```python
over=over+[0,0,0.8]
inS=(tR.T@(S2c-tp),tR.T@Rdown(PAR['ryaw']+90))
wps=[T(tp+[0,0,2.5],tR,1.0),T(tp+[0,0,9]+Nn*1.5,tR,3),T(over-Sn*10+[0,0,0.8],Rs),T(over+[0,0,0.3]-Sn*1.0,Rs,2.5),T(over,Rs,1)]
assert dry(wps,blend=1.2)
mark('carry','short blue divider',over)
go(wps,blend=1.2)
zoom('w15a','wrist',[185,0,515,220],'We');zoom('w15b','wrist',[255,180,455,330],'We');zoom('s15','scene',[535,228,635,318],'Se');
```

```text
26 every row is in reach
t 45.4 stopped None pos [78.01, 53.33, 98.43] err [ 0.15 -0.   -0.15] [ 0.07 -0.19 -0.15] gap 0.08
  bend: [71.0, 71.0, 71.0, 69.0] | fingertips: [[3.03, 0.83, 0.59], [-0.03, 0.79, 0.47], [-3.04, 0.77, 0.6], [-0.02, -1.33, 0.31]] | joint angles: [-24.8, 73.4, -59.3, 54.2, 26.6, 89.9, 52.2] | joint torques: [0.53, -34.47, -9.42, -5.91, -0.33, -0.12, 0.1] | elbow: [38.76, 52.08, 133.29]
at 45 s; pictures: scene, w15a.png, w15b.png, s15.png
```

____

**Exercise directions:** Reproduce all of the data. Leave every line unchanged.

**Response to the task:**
```python
over=over+[0,0,0.8]
inS=(tR.T@(S2c-tp),tR.T@Rdown(PAR['ryaw']+90))
wps=[T(tp+[0,0,2.5],tR,1.0),T(tp+[0,0,9]+Nn*1.5,tR,3),T(over-Sn*10+[0,0,0.8],Rs),T(over+[0,0,0.3]-Sn*1.0,Rs,2.5),T(over,Rs,1)]
assert dry(wps,blend=1.2)
mark('carry','short blue divider',over)
go(wps,blend=1.2)
zoom('w15a','wrist',[185,0,515,220],'We');zoom('w15b','wrist',[255,180,455,330],'We');zoom('s15','scene',[535,228,635,318],'Se');
```

```text
26 every row is in reach
t 45.4 stopped None pos [78.01, 53.33, 98.43] err [ 0.15 -0.   -0.15] [ 0.07 -0.19 -0.15] gap 0.08
  bend: [71.0, 71.0, 71.0, 69.0] | fingertips: [[3.03, 0.83, 0.59], [-0.03, 0.79, 0.47], [-3.04, 0.77, 0.6], [-0.02, -1.33, 0.31]] | joint angles: [-24.8, 73.4, -59.3, 54.2, 26.6, 89.9, 52.2] | joint torques: [0.53, -34.47, -9.42, -5.91, -0.33, -0.12, 0.1] | elbow: [38.76, 52.08, 133.29]
at 45 s; pictures: scene, w15a.png, w15b.png, s15.png
```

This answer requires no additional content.